You still got me by a few kbps -
Let’s see if your comment section takes images:
http://myinvestingblog.com/MIBimages/mib%20speakeasy.JPG
Hm - apparently it didn’t like my image post, or maybe I live in quarantine now - but in case it did neither, I said it’s a pain that you got such crappy customer service from them but good that you got in! My speed is HERE, and you’ve got my by a few kbps. ![]()
@FFB: Now that some time has passed, I feel a bit better about the whole thing now. They really went out of their way to help us out and gave us some good direction on getting our land lord to rewire the place. Supposedly the data transfer does not discriminate from video on demand and your internet connection so it jumps close to 30 when you have on demand and I am curious to try it.
@hank: Nah your not in quarantine, I think the comments don’t allow for it…one more thing on my list of things to fix! You put up some good numbers though!
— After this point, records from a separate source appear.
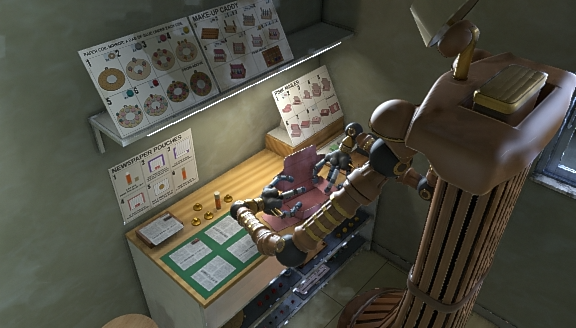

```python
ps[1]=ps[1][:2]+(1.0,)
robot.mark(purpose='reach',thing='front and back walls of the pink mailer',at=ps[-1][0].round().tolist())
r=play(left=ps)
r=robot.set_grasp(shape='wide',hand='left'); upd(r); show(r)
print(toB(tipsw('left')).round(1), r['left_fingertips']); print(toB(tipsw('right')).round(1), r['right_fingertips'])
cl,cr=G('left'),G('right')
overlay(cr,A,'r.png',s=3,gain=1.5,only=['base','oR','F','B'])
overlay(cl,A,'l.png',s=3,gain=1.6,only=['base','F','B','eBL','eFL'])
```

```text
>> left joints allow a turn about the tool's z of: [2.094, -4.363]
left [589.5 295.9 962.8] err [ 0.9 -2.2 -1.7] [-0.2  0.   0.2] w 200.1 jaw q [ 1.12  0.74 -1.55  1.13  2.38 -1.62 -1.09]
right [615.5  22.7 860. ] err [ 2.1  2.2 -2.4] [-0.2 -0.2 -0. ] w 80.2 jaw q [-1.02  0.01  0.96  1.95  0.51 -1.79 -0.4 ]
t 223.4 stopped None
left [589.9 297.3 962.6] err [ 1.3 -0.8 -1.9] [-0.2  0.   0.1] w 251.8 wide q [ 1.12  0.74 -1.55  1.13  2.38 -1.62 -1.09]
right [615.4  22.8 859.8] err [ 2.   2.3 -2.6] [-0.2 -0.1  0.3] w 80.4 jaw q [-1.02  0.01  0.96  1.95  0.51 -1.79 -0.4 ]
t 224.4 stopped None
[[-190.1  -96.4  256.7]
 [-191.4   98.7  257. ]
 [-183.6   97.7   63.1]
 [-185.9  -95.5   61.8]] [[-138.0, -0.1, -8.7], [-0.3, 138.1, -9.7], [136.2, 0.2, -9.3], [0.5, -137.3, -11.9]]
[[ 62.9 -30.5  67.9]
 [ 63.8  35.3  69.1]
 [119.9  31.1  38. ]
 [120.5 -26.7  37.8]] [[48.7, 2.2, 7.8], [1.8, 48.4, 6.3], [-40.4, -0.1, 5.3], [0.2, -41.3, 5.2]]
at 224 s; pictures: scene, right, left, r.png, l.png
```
Just to clarify, Verizon does typically run fiber to the dwelling in the case of a single family home, however, in an apartment scenario they generally run FIOS to the phone closet for the building and then break out the fiber into VDSL (Very High Speed DSL) service to be able to distribute it to the individual residences via POTS. So while it is DSL coming into your apartment, its leaps and bounds beyond standard DSL. Sounds like in your situation the phone lines would be the issue, doesn’t look to be affecting the throughput though! Nice.